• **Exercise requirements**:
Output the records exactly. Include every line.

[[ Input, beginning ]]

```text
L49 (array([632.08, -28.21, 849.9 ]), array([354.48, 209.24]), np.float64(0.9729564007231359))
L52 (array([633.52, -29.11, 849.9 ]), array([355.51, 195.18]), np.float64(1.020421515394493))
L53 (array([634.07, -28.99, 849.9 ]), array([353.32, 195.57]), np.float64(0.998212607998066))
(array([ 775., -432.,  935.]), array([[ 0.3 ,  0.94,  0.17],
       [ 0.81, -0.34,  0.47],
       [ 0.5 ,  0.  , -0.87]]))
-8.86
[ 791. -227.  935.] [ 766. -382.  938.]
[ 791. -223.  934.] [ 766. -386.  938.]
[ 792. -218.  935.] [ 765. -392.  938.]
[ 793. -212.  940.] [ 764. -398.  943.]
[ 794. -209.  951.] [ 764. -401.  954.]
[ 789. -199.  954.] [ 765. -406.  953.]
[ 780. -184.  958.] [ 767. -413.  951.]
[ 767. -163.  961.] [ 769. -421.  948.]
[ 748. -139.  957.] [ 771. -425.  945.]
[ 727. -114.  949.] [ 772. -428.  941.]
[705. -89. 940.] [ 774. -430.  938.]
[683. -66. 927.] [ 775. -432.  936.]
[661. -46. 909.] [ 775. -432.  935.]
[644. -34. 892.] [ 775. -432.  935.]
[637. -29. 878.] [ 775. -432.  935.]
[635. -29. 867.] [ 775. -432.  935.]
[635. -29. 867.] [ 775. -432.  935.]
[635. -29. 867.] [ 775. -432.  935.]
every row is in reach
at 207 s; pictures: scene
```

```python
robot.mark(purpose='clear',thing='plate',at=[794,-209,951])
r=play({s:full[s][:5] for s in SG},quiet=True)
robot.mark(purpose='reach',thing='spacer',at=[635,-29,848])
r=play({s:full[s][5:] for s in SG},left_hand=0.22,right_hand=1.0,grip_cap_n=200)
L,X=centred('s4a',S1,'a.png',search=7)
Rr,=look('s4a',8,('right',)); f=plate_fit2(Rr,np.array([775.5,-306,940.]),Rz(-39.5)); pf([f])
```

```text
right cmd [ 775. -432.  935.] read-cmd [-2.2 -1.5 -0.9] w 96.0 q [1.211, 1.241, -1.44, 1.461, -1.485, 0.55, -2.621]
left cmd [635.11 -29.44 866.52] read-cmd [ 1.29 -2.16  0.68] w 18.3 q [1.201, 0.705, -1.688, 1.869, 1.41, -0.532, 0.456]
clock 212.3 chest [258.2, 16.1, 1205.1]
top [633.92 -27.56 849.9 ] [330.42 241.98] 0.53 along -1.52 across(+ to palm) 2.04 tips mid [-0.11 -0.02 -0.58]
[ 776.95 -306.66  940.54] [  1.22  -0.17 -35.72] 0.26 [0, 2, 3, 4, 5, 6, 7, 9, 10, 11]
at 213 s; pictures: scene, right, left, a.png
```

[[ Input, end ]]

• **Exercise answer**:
```text
L49 (array([632.08, -28.21, 849.9 ]), array([354.48, 209.24]), np.float64(0.9729564007231359))
L52 (array([633.52, -29.11, 849.9 ]), array([355.51, 195.18]), np.float64(1.020421515394493))
L53 (array([634.07, -28.99, 849.9 ]), array([353.32, 195.57]), np.float64(0.998212607998066))
(array([ 775., -432.,  935.]), array([[ 0.3 ,  0.94,  0.17],
       [ 0.81, -0.34,  0.47],
       [ 0.5 ,  0.  , -0.87]]))
-8.86
[ 791. -227.  935.] [ 766. -382.  938.]
[ 791. -223.  934.] [ 766. -386.  938.]
[ 792. -218.  935.] [ 765. -392.  938.]
[ 793. -212.  940.] [ 764. -398.  943.]
[ 794. -209.  951.] [ 764. -401.  954.]
[ 789. -199.  954.] [ 765. -406.  953.]
[ 780. -184.  958.] [ 767. -413.  951.]
[ 767. -163.  961.] [ 769. -421.  948.]
[ 748. -139.  957.] [ 771. -425.  945.]
[ 727. -114.  949.] [ 772. -428.  941.]
[705. -89. 940.] [ 774. -430.  938.]
[683. -66. 927.] [ 775. -432.  936.]
[661. -46. 909.] [ 775. -432.  935.]
[644. -34. 892.] [ 775. -432.  935.]
[637. -29. 878.] [ 775. -432.  935.]
[635. -29. 867.] [ 775. -432.  935.]
[635. -29. 867.] [ 775. -432.  935.]
[635. -29. 867.] [ 775. -432.  935.]
every row is in reach
at 207 s; pictures: scene
```

```python
robot.mark(purpose='clear',thing='plate',at=[794,-209,951])
r=play({s:full[s][:5] for s in SG},quiet=True)
robot.mark(purpose='reach',thing='spacer',at=[635,-29,848])
r=play({s:full[s][5:] for s in SG},left_hand=0.22,right_hand=1.0,grip_cap_n=200)
L,X=centred('s4a',S1,'a.png',search=7)
Rr,=look('s4a',8,('right',)); f=plate_fit2(Rr,np.array([775.5,-306,940.]),Rz(-39.5)); pf([f])
```

```text
right cmd [ 775. -432.  935.] read-cmd [-2.2 -1.5 -0.9] w 96.0 q [1.211, 1.241, -1.44, 1.461, -1.485, 0.55, -2.621]
left cmd [635.11 -29.44 866.52] read-cmd [ 1.29 -2.16  0.68] w 18.3 q [1.201, 0.705, -1.688, 1.869, 1.41, -0.532, 0.456]
clock 212.3 chest [258.2, 16.1, 1205.1]
top [633.92 -27.56 849.9 ] [330.42 241.98] 0.53 along -1.52 across(+ to palm) 2.04 tips mid [-0.11 -0.02 -0.58]
[ 776.95 -306.66  940.54] [  1.22  -0.17 -35.72] 0.26 [0, 2, 3, 4, 5, 6, 7, 9, 10, 11]
at 213 s; pictures: scene, right, left, a.png
```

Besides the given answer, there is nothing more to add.